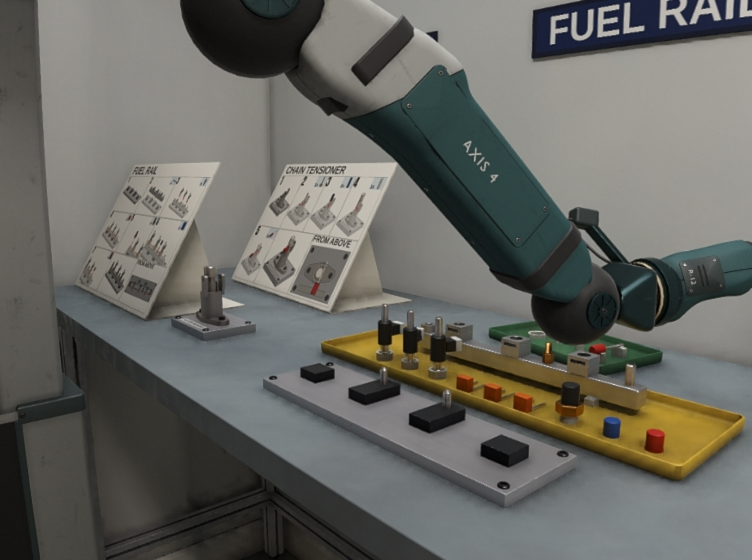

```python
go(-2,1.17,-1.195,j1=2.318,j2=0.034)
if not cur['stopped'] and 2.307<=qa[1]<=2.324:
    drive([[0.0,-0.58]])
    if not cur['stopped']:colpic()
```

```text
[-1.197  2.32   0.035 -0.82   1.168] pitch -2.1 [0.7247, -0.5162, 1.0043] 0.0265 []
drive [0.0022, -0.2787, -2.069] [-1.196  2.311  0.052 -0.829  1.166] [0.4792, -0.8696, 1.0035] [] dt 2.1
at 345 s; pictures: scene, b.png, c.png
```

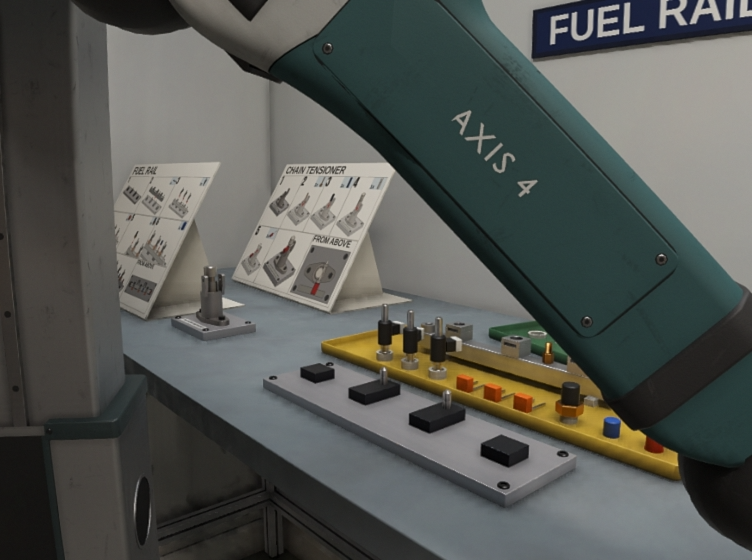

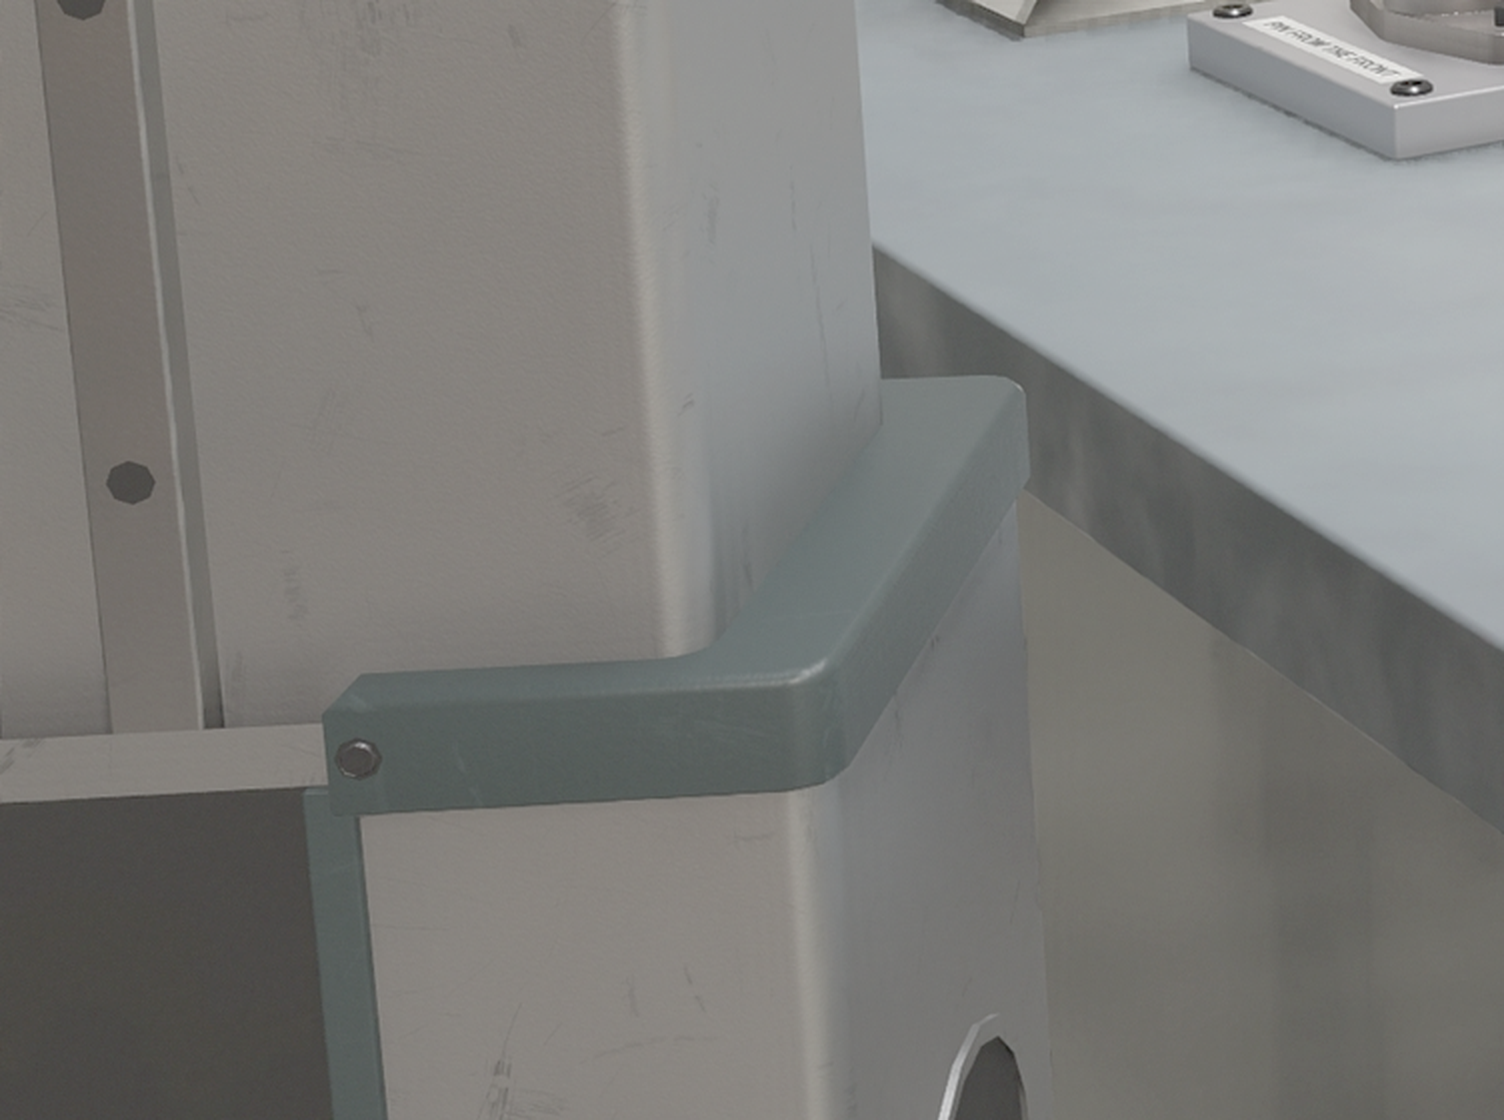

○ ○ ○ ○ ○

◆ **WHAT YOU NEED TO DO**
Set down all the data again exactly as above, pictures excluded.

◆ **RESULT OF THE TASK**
```python
go(-2,1.17,-1.195,j1=2.318,j2=0.034)
if not cur['stopped'] and 2.307<=qa[1]<=2.324:
    drive([[0.0,-0.58]])
    if not cur['stopped']:colpic()
```

```text
[-1.197  2.32   0.035 -0.82   1.168] pitch -2.1 [0.7247, -0.5162, 1.0043] 0.0265 []
drive [0.0022, -0.2787, -2.069] [-1.196  2.311  0.052 -0.829  1.166] [0.4792, -0.8696, 1.0035] [] dt 2.1
at 345 s; pictures: scene, b.png, c.png
```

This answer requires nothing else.